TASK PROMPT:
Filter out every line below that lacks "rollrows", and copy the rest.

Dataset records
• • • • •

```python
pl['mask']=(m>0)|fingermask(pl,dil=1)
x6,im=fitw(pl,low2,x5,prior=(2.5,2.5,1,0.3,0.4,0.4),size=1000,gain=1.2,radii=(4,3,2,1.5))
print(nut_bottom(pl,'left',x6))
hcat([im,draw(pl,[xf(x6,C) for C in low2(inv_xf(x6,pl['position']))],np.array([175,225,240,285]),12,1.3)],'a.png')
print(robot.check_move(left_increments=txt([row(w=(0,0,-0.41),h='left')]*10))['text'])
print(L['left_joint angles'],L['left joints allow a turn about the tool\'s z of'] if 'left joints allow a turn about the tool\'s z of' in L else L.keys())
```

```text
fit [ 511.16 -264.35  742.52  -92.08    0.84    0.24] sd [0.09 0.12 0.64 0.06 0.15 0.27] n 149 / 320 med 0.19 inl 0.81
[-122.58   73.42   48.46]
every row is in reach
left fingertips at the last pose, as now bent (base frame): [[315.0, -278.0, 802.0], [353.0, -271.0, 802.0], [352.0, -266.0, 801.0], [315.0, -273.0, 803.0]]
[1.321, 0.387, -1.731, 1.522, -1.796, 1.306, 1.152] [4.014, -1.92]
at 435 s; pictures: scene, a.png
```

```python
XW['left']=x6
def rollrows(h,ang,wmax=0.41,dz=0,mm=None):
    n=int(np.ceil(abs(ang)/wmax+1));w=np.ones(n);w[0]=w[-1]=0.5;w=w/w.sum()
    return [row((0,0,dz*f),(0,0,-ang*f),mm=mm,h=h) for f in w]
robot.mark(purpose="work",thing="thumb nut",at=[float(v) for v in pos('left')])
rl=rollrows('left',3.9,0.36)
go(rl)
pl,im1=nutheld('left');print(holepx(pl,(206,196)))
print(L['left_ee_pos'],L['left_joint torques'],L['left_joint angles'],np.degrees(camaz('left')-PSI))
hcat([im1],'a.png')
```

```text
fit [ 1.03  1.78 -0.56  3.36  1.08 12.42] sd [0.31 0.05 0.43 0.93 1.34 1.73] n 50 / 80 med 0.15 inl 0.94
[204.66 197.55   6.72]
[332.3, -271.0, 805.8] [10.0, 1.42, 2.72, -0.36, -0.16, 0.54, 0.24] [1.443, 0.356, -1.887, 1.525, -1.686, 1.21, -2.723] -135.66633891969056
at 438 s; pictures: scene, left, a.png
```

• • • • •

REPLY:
def rollrows(h,ang,wmax=0.41,dz=0,mm=None):
rl=rollrows('left',3.9,0.36)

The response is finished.